Even years later, I still remember reading this paragraph of his review of the latest Grease revival and cringing:
"...in live theater, if you’re a reasonably polite person, you stick with the show you’ve paid for, at least for the first act. With “Grease” this means that if you last until intermission, you sit through more than an hour of a musical set in a high school that feels like a musical put on by a high school — and I don’t mean a high school of performing arts."
"Art, in itself, is an attempt to bring order out of chaos."-Stephen Sondheim
"To think that all this time that poor old half-faced composer hasn’t been dead at all, just stewing in his lust for greater glory. Being the title character of “The Phantom of the Opera,” the most successful musical of all time, wasn’t enough for him. Oh, no. Like so many aging stars, he was determined to return — with different material and a rejuvenated body — to the scene of his first triumph. So now he’s back in the West End with a big, gaudy new show. And he might as well have a “kick me” sign pasted to his backside."
"This poor sap of a show feels as eager to be walloped as a clown in a carnival dunking booth."
"Its plot is so elaborate and implausible it makes the libretto of “Il Trovatore” read like a first-grade primer. If you don’t know the first “Phantom,” you will be very confused; if you do know the first “Phantom,” you will also be very confused."

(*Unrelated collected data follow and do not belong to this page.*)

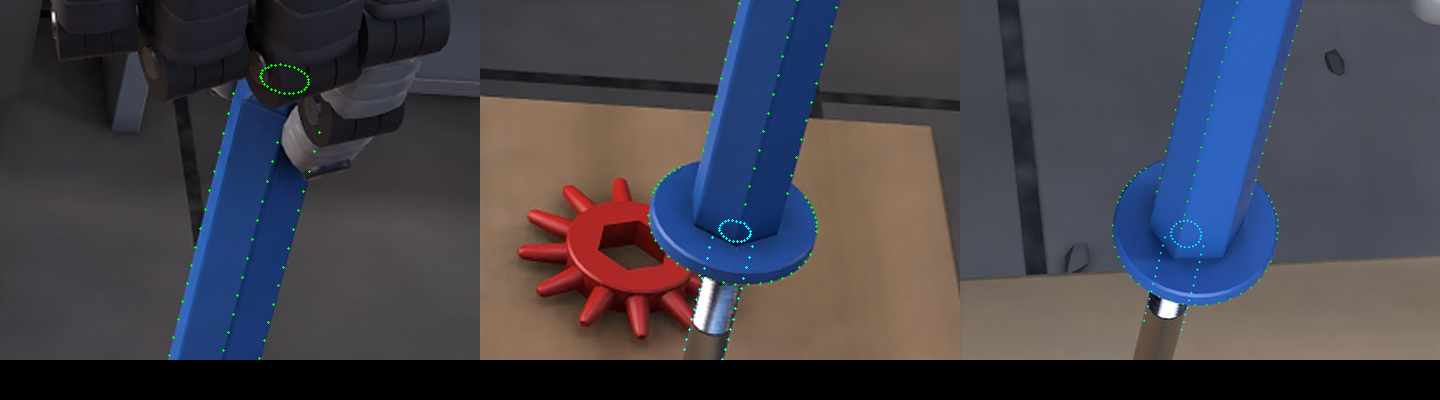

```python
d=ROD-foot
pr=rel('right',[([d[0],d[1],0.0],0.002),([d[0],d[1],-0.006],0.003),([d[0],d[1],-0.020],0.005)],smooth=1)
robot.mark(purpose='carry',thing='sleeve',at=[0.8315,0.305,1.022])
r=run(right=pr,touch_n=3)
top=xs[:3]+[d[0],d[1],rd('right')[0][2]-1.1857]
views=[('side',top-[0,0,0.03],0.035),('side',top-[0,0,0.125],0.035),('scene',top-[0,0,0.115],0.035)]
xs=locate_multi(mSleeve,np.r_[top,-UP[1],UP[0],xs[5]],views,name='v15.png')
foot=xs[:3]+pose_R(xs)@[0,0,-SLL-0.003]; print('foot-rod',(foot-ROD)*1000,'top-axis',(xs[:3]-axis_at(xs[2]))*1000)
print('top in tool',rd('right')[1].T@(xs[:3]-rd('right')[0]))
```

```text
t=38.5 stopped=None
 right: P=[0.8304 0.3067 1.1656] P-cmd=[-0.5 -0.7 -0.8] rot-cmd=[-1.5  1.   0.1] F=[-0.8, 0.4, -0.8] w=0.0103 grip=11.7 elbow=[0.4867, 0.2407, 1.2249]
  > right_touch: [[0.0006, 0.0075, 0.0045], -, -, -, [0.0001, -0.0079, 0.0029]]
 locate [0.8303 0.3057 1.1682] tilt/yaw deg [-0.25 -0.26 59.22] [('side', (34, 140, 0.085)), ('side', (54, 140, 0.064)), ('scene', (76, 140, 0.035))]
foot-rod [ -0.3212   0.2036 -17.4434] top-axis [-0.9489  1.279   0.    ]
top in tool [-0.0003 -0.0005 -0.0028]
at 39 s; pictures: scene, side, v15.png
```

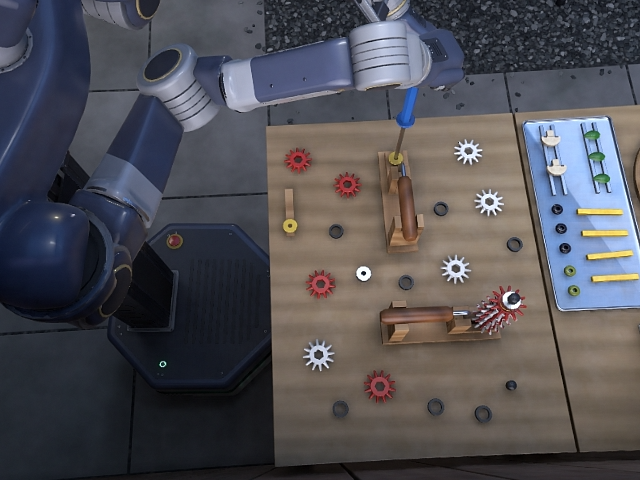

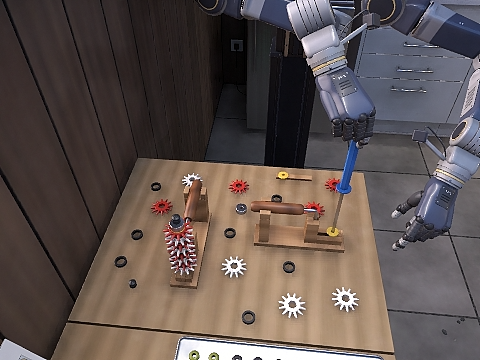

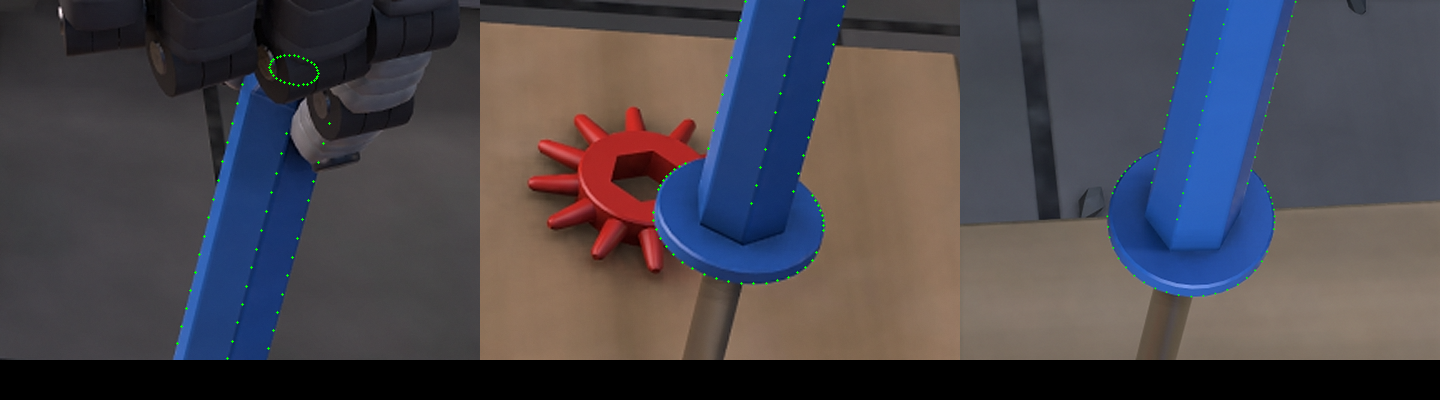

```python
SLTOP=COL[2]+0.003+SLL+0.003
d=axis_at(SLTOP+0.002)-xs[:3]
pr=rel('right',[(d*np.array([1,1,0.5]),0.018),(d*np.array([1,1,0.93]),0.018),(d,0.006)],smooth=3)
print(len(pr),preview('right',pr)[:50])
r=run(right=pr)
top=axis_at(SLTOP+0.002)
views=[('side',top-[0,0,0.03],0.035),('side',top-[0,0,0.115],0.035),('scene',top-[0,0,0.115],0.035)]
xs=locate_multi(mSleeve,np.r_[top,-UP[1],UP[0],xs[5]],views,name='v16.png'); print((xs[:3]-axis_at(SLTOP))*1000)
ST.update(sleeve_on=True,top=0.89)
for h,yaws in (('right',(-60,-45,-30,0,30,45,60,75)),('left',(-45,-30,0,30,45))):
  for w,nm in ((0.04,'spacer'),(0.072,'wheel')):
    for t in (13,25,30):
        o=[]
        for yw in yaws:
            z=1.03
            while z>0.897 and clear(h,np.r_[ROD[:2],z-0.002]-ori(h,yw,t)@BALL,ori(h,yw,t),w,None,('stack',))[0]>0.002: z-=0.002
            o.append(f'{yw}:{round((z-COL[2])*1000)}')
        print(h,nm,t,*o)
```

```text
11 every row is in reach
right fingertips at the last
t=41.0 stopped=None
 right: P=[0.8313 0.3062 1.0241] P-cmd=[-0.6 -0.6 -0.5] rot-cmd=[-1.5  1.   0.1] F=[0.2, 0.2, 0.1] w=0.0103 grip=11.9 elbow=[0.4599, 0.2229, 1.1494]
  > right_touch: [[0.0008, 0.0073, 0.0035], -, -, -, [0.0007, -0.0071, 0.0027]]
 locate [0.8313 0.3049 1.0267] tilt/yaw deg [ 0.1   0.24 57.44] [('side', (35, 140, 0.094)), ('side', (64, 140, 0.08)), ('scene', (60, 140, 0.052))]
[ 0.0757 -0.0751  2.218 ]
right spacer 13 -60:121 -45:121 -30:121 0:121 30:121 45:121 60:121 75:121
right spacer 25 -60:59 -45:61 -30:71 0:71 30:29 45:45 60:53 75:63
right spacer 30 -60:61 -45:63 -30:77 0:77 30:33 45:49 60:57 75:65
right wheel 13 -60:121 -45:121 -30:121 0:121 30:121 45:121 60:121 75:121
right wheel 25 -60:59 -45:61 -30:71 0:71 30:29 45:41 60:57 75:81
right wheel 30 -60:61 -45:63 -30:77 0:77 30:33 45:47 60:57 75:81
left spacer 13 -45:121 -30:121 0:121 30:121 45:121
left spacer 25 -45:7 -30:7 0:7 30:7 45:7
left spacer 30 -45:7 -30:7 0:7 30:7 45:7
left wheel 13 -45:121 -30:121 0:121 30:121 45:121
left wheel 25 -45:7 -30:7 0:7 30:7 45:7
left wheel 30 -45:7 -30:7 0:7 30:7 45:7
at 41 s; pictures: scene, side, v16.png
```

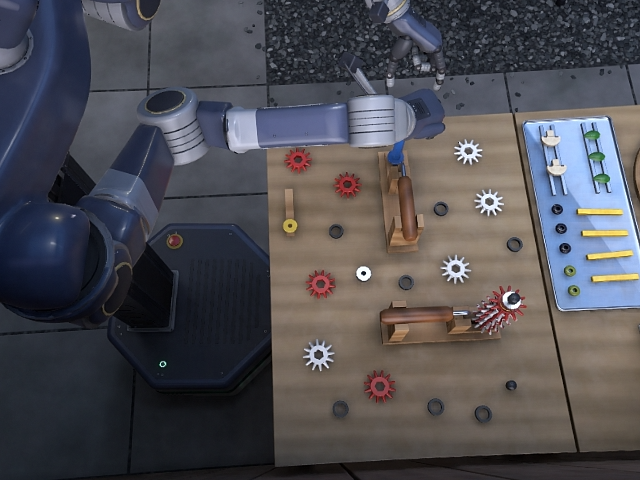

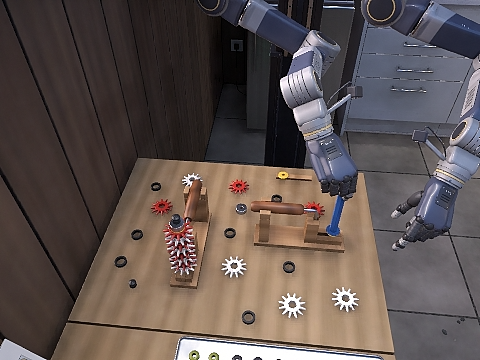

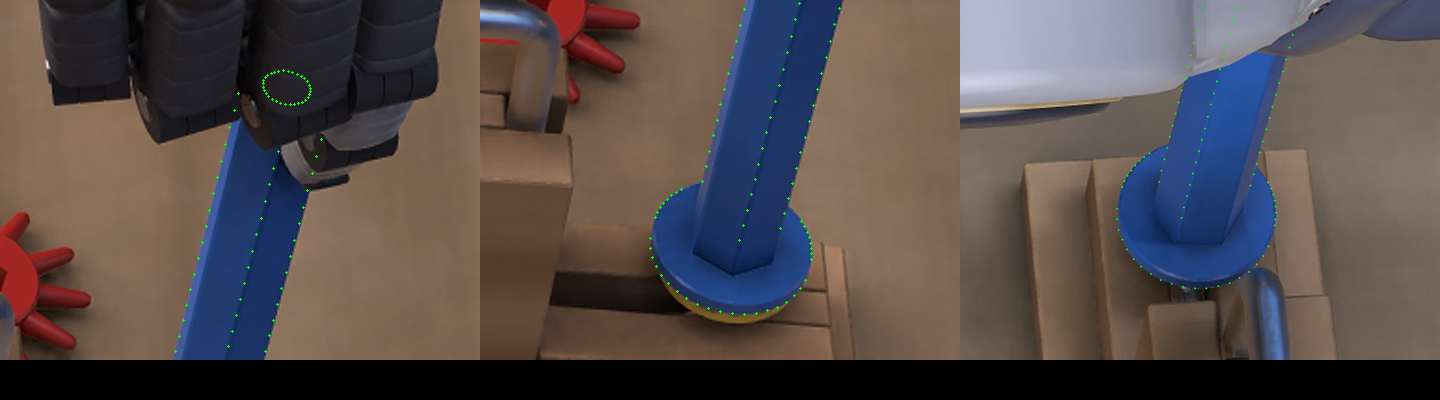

"The score is, for the most part, so slow that you have time to anticipate Mr. Slater’s next leaden rhyme. Each of the songs — which range from bathing-beauty frolics to power-chord operetta ballads — spins a single tune until it loses its tread."
You could tell that he had a lot of fun trashing this show.
Alright, I'll come out and say it: I really love to read Brantley's especially bitchy reviews. Call it schadenfreude or what you will, but they're always entertaining (whether I agree with his opinions or not). I suppose they're a guilty pleasure of mine. I know, I'm a terrible person.
"Imagine, if you dare, the agonies of the talented people trapped inside the collapsing tomb called “The Addams Family.” Being in this genuinely ghastly musical — which opened Thursday night at the Lunt-Fontanne Theater and stars a shamefully squandered Nathan Lane and Bebe Neuwirth — must feel like going to a Halloween party in a strait-jacket or a suit of armor. Sure, you make a flashy (if obvious) first impression. But then you’re stuck in the darn thing for the rest of the night, and it’s really, really uncomfortable. Why, you can barely move, and a strangled voice inside you keeps gasping, “He-e-e-lp! Get me out of here!”
"Fans of the “Addams” television show will be pleased to learn that Thing (the bodiless hand) and Cousin Itt make cameo appearances. They receive thunderous entrance applause and then retire for most of the night. They are no doubt much envied by the rest of the cast."
I don't get why so many people dislike Ben Brantley. I've been reading his reviews for what, fifteen years now, and he's a very entertaining, articulate, and insightful reviewer. Then again, if I or one of my shows were ever subjected to one of his taunting pans, I'd probably hate him too. But as of now, I always enjoy him.